My Lords, the Minister, the noble Baroness, Lady Greengross, and I have a fair degree of form on this subject, going back over a number of years. Indeed, as I listened to the Minister introducing this matter to the House tonight, my mind wandered back to the dreaded days of the NHS Redress Bill, when the noble Lord, Lord Warner, sought to assure those of us who, in those days, sat on the other side of the Chamber that all would be well in the NHS and there was no need for a duty of candour because a new culture of openness was going to work its way through the NHS.
I have to say that things have changed because back then the professional bodies representing the staff of the NHS fought that duty of candour tooth and nail, so it is rather pleasing to have the news this week that they now have changed their minds and are willing to accept that they should uphold the duty of candour. They are moving to a point of discussing with their members not whether, but how, they do that.
I agree with the Minister that the CQC in its present form is a long way from CSCI and its predecessors in their various guises. It is properly constituted, far better resourced and has a focus to its work.
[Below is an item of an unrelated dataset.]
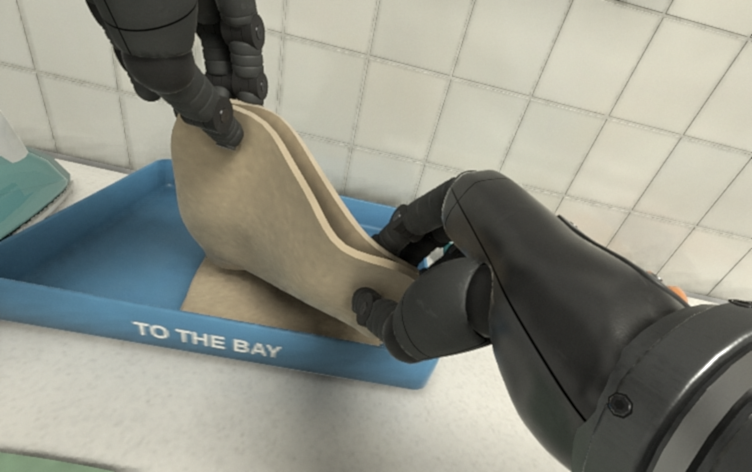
Albeit that it works across a far bigger canvas than it ever did in the past, it is already performing to a much higher degree than before.
However, I return to the point the noble Baroness, Lady Greengross, and I made during the passage of the Care Bill. In that legislation, in relation to care homes and incidents where vulnerable adults may be thought to be at risk of abuse, this House fell short in its legislative function in that it did not give a power of entry to people or bodies who suspected that there might be abuse taking place. It is with that deficiency
in the law sitting in place that we have to judge all the regulations and guidance such as this that come before us and ask ourselves whether, if a person was being abused or maltreated in a care home, it would be detected.
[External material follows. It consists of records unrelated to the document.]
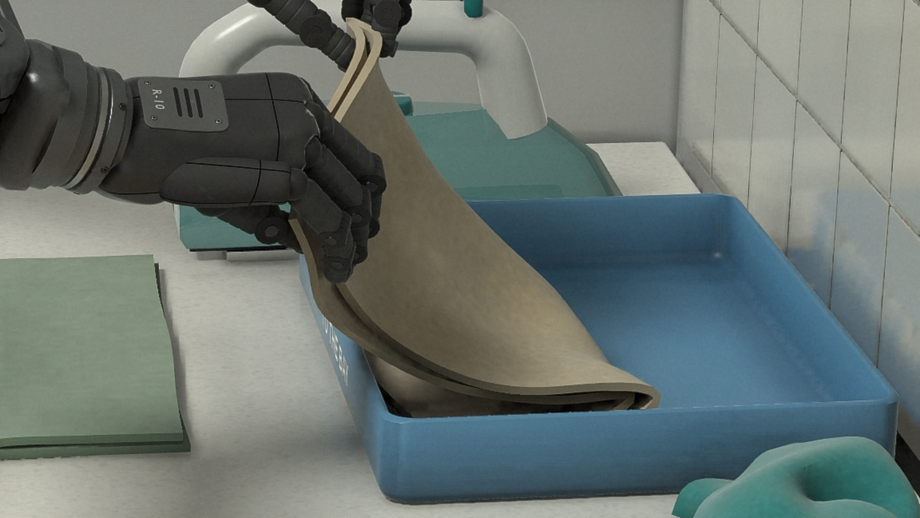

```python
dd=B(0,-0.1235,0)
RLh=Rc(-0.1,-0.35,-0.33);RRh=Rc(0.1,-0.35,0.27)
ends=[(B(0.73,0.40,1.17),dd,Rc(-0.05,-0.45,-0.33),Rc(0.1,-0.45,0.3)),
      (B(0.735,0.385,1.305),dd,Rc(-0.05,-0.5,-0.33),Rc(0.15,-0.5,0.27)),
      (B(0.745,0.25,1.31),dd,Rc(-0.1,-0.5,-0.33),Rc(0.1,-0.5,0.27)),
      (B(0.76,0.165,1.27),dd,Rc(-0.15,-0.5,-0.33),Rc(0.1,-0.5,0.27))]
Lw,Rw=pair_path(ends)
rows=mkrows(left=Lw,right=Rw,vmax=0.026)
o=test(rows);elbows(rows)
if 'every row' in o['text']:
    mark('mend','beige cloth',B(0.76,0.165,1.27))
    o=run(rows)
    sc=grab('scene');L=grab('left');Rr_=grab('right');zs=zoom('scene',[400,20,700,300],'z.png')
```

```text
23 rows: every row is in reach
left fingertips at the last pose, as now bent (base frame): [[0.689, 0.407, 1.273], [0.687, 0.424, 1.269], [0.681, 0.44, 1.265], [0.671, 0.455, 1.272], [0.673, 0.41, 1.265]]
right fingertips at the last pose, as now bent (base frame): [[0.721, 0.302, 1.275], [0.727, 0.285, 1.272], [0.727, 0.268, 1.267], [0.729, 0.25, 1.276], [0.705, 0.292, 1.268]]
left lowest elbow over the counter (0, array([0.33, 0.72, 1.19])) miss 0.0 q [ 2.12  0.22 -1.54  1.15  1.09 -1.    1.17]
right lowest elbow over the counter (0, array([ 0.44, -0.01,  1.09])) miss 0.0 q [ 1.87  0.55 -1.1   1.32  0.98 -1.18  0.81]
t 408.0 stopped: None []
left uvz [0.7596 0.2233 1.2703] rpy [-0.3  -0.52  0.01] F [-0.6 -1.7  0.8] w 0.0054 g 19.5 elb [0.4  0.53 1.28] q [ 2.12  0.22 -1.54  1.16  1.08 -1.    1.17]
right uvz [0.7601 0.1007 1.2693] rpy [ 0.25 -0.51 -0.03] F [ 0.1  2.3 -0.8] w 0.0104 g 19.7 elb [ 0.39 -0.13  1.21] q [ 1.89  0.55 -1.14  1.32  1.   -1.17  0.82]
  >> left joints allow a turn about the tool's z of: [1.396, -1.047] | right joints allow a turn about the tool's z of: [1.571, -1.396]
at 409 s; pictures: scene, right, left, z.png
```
Therefore, the noble Lord, Lord Hunt, is right to focus, as he has done, on the issues of complaints procedures and emergency planning. I accept that within the overall framework service providers are now required not only to provide their services but to report on outcomes for individuals and standard of care, but nonetheless, there is something slightly amiss. For me, it goes back to the issue of power of entry. It goes back to the point at which a concerned relative has the power to override things.
I would also like to ask the Minister for a point of clarification. It seems that Ministers are quite clear that the introduction of new basic standards rectifies what was clearly an unsatisfactory position whereby one could not prosecute a provider unless and until an improvement notice had been issued. That was clearly wrong, and a number of providers got off the hook on that technicality. Will the Minister clarify, if he can, that under these regulations a breach of fundamental standards is still not in and of itself a reason to trigger a prosecution and that a reason to trigger a prosecution is a breach of the regulations? I would like to know how the department sees that working in practice to cover the deficiency to which I alluded a moment ago.
Finally, I welcome the fit and proper person test. It is long overdue. It is a good job that it is coming to the statute book as quickly as it is.